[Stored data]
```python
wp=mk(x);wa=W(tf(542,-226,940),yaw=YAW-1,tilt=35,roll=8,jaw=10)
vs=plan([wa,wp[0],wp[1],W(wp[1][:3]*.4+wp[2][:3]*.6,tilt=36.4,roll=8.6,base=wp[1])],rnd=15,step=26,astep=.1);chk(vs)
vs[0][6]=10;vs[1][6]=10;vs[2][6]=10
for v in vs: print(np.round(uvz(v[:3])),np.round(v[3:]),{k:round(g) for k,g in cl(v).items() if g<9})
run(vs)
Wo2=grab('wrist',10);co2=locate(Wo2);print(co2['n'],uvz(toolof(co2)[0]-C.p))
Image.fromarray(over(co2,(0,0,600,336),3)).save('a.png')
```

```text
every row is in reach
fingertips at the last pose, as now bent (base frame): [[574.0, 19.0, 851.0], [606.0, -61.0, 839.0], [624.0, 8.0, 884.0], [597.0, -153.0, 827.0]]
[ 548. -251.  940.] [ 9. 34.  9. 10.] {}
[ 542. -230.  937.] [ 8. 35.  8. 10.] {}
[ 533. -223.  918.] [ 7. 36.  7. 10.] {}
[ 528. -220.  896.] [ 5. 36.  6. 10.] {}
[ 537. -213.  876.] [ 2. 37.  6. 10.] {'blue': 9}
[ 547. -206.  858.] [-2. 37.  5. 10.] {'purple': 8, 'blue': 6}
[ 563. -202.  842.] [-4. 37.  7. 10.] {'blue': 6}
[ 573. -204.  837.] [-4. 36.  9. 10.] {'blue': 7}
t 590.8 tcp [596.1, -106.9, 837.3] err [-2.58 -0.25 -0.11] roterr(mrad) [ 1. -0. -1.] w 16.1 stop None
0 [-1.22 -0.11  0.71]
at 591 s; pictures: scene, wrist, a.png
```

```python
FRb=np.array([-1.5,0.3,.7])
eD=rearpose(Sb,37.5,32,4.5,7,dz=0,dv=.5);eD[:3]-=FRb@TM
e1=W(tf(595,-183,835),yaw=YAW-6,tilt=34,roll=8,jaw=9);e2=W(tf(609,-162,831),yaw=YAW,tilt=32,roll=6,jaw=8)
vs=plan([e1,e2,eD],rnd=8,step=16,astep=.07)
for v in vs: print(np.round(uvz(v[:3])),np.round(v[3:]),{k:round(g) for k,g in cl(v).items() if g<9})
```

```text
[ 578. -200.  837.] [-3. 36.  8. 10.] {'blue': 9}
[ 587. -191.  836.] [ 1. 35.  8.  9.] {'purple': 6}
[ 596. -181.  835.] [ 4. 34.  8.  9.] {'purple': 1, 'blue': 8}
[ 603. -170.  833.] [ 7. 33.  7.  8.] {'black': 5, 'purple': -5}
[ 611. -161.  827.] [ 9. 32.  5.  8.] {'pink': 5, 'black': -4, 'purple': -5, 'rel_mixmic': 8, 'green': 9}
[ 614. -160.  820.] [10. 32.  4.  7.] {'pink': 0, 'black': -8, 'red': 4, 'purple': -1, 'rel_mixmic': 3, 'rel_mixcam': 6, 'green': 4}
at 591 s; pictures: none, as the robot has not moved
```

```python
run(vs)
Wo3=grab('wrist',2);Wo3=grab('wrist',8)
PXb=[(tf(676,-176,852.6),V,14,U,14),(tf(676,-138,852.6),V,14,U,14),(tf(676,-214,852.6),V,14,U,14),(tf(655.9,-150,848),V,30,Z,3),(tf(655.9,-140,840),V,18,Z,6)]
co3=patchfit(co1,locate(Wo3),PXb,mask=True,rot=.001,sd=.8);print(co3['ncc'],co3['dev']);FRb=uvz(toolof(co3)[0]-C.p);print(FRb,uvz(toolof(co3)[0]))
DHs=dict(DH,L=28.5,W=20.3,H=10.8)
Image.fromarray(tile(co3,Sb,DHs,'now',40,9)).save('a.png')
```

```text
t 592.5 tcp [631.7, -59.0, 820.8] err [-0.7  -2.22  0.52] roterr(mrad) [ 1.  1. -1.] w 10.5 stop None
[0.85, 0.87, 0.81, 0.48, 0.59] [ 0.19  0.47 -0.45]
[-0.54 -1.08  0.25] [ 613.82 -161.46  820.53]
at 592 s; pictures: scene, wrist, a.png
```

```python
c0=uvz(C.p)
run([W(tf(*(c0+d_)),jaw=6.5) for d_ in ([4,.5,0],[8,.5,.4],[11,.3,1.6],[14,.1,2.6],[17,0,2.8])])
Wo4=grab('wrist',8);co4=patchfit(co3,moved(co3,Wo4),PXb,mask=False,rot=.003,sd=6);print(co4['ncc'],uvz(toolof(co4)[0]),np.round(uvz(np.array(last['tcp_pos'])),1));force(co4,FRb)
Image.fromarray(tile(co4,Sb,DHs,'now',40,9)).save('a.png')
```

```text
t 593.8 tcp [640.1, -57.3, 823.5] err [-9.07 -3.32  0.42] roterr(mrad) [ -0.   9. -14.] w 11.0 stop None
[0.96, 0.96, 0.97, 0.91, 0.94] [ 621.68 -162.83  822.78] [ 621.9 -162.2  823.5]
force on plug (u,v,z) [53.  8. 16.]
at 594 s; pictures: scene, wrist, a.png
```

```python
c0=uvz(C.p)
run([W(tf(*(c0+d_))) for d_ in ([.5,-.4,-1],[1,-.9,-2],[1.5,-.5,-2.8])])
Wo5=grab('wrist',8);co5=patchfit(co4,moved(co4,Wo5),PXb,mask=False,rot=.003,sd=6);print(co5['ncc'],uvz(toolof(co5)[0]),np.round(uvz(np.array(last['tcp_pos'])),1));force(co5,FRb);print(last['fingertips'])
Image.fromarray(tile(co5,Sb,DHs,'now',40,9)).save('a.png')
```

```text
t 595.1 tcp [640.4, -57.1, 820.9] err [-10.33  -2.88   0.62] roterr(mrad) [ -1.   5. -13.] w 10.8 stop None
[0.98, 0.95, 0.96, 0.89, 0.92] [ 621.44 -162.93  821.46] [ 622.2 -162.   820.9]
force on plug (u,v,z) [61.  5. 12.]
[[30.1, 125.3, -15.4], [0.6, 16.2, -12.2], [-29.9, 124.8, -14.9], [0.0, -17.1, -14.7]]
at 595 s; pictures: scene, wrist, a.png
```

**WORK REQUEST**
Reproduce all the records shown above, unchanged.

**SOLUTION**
```python
wp=mk(x);wa=W(tf(542,-226,940),yaw=YAW-1,tilt=35,roll=8,jaw=10)
vs=plan([wa,wp[0],wp[1],W(wp[1][:3]*.4+wp[2][:3]*.6,tilt=36.4,roll=8.6,base=wp[1])],rnd=15,step=26,astep=.1);chk(vs)
vs[0][6]=10;vs[1][6]=10;vs[2][6]=10
for v in vs: print(np.round(uvz(v[:3])),np.round(v[3:]),{k:round(g) for k,g in cl(v).items() if g<9})
run(vs)
Wo2=grab('wrist',10);co2=locate(Wo2);print(co2['n'],uvz(toolof(co2)[0]-C.p))
Image.fromarray(over(co2,(0,0,600,336),3)).save('a.png')
```

```text
every row is in reach
fingertips at the last pose, as now bent (base frame): [[574.0, 19.0, 851.0], [606.0, -61.0, 839.0], [624.0, 8.0, 884.0], [597.0, -153.0, 827.0]]
[ 548. -251.  940.] [ 9. 34.  9. 10.] {}
[ 542. -230.  937.] [ 8. 35.  8. 10.] {}
[ 533. -223.  918.] [ 7. 36.  7. 10.] {}
[ 528. -220.  896.] [ 5. 36.  6. 10.] {}
[ 537. -213.  876.] [ 2. 37.  6. 10.] {'blue': 9}
[ 547. -206.  858.] [-2. 37.  5. 10.] {'purple': 8, 'blue': 6}
[ 563. -202.  842.] [-4. 37.  7. 10.] {'blue': 6}
[ 573. -204.  837.] [-4. 36.  9. 10.] {'blue': 7}
t 590.8 tcp [596.1, -106.9, 837.3] err [-2.58 -0.25 -0.11] roterr(mrad) [ 1. -0. -1.] w 16.1 stop None
0 [-1.22 -0.11  0.71]
at 591 s; pictures: scene, wrist, a.png
```

```python
FRb=np.array([-1.5,0.3,.7])
eD=rearpose(Sb,37.5,32,4.5,7,dz=0,dv=.5);eD[:3]-=FRb@TM
e1=W(tf(595,-183,835),yaw=YAW-6,tilt=34,roll=8,jaw=9);e2=W(tf(609,-162,831),yaw=YAW,tilt=32,roll=6,jaw=8)
vs=plan([e1,e2,eD],rnd=8,step=16,astep=.07)
for v in vs: print(np.round(uvz(v[:3])),np.round(v[3:]),{k:round(g) for k,g in cl(v).items() if g<9})
```

```text
[ 578. -200.  837.] [-3. 36.  8. 10.] {'blue': 9}
[ 587. -191.  836.] [ 1. 35.  8.  9.] {'purple': 6}
[ 596. -181.  835.] [ 4. 34.  8.  9.] {'purple': 1, 'blue': 8}
[ 603. -170.  833.] [ 7. 33.  7.  8.] {'black': 5, 'purple': -5}
[ 611. -161.  827.] [ 9. 32.  5.  8.] {'pink': 5, 'black': -4, 'purple': -5, 'rel_mixmic': 8, 'green': 9}
[ 614. -160.  820.] [10. 32.  4.  7.] {'pink': 0, 'black': -8, 'red': 4, 'purple': -1, 'rel_mixmic': 3, 'rel_mixcam': 6, 'green': 4}
at 591 s; pictures: none, as the robot has not moved
```

```python
run(vs)
Wo3=grab('wrist',2);Wo3=grab('wrist',8)
PXb=[(tf(676,-176,852.6),V,14,U,14),(tf(676,-138,852.6),V,14,U,14),(tf(676,-214,852.6),V,14,U,14),(tf(655.9,-150,848),V,30,Z,3),(tf(655.9,-140,840),V,18,Z,6)]
co3=patchfit(co1,locate(Wo3),PXb,mask=True,rot=.001,sd=.8);print(co3['ncc'],co3['dev']);FRb=uvz(toolof(co3)[0]-C.p);print(FRb,uvz(toolof(co3)[0]))
DHs=dict(DH,L=28.5,W=20.3,H=10.8)
Image.fromarray(tile(co3,Sb,DHs,'now',40,9)).save('a.png')
```

```text
t 592.5 tcp [631.7, -59.0, 820.8] err [-0.7  -2.22  0.52] roterr(mrad) [ 1.  1. -1.] w 10.5 stop None
[0.85, 0.87, 0.81, 0.48, 0.59] [ 0.19  0.47 -0.45]
[-0.54 -1.08  0.25] [ 613.82 -161.46  820.53]
at 592 s; pictures: scene, wrist, a.png
```

```python
c0=uvz(C.p)
run([W(tf(*(c0+d_)),jaw=6.5) for d_ in ([4,.5,0],[8,.5,.4],[11,.3,1.6],[14,.1,2.6],[17,0,2.8])])
Wo4=grab('wrist',8);co4=patchfit(co3,moved(co3,Wo4),PXb,mask=False,rot=.003,sd=6);print(co4['ncc'],uvz(toolof(co4)[0]),np.round(uvz(np.array(last['tcp_pos'])),1));force(co4,FRb)
Image.fromarray(tile(co4,Sb,DHs,'now',40,9)).save('a.png')
```

```text
t 593.8 tcp [640.1, -57.3, 823.5] err [-9.07 -3.32  0.42] roterr(mrad) [ -0.   9. -14.] w 11.0 stop None
[0.96, 0.96, 0.97, 0.91, 0.94] [ 621.68 -162.83  822.78] [ 621.9 -162.2  823.5]
force on plug (u,v,z) [53.  8. 16.]
at 594 s; pictures: scene, wrist, a.png
```

```python
c0=uvz(C.p)
run([W(tf(*(c0+d_))) for d_ in ([.5,-.4,-1],[1,-.9,-2],[1.5,-.5,-2.8])])
Wo5=grab('wrist',8);co5=patchfit(co4,moved(co4,Wo5),PXb,mask=False,rot=.003,sd=6);print(co5['ncc'],uvz(toolof(co5)[0]),np.round(uvz(np.array(last['tcp_pos'])),1));force(co5,FRb);print(last['fingertips'])
Image.fromarray(tile(co5,Sb,DHs,'now',40,9)).save('a.png')
```

```text
t 595.1 tcp [640.4, -57.1, 820.9] err [-10.33  -2.88   0.62] roterr(mrad) [ -1.   5. -13.] w 10.8 stop None
[0.98, 0.95, 0.96, 0.89, 0.92] [ 621.44 -162.93  821.46] [ 622.2 -162.   820.9]
force on plug (u,v,z) [61.  5. 12.]
[[30.1, 125.3, -15.4], [0.6, 16.2, -12.2], [-29.9, 124.8, -14.9], [0.0, -17.1, -14.7]]
at 595 s; pictures: scene, wrist, a.png
```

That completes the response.